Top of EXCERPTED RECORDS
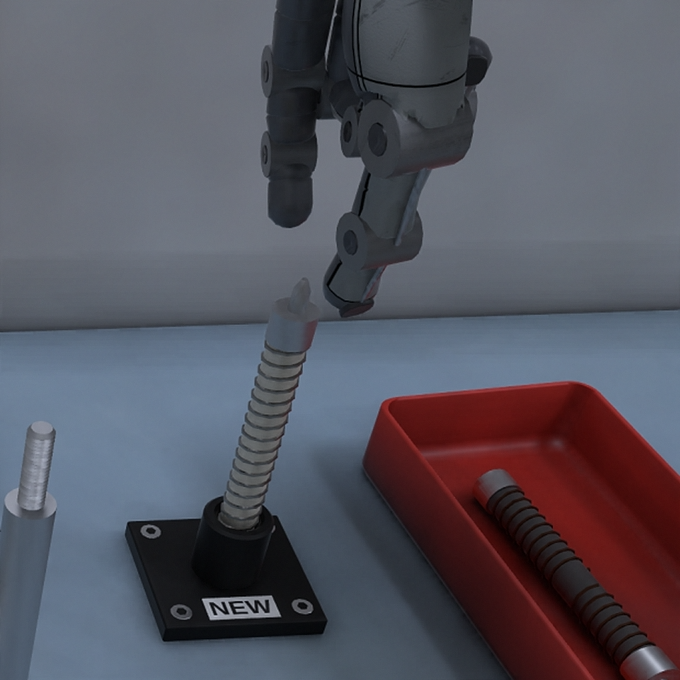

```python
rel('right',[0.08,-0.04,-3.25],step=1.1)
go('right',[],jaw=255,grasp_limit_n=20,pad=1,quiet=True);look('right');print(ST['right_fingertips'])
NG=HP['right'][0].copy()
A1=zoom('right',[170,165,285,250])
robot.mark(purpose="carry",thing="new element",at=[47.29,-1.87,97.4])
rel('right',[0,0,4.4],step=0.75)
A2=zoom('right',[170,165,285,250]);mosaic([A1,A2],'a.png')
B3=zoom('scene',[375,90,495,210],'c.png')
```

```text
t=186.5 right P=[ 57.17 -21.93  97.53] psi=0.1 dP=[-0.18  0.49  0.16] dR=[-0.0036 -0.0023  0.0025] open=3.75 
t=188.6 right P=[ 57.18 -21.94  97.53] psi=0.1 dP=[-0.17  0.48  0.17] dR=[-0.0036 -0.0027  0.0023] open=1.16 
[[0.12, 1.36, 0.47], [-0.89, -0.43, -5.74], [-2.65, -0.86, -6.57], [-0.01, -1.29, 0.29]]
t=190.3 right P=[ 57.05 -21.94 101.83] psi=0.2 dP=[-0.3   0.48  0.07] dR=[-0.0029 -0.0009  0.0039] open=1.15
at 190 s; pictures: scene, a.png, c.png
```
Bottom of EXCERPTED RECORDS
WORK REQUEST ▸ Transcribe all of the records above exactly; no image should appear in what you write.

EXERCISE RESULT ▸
```python
rel('right',[0.08,-0.04,-3.25],step=1.1)
go('right',[],jaw=255,grasp_limit_n=20,pad=1,quiet=True);look('right');print(ST['right_fingertips'])
NG=HP['right'][0].copy()
A1=zoom('right',[170,165,285,250])
robot.mark(purpose="carry",thing="new element",at=[47.29,-1.87,97.4])
rel('right',[0,0,4.4],step=0.75)
A2=zoom('right',[170,165,285,250]);mosaic([A1,A2],'a.png')
B3=zoom('scene',[375,90,495,210],'c.png')
```

```text
t=186.5 right P=[ 57.17 -21.93  97.53] psi=0.1 dP=[-0.18  0.49  0.16] dR=[-0.0036 -0.0023  0.0025] open=3.75 
t=188.6 right P=[ 57.18 -21.94  97.53] psi=0.1 dP=[-0.17  0.48  0.17] dR=[-0.0036 -0.0027  0.0023] open=1.16 
[[0.12, 1.36, 0.47], [-0.89, -0.43, -5.74], [-2.65, -0.86, -6.57], [-0.01, -1.29, 0.29]]
t=190.3 right P=[ 57.05 -21.94 101.83] psi=0.2 dP=[-0.3   0.48  0.07] dR=[-0.0029 -0.0009  0.0039] open=1.15
at 190 s; pictures: scene, a.png, c.png
```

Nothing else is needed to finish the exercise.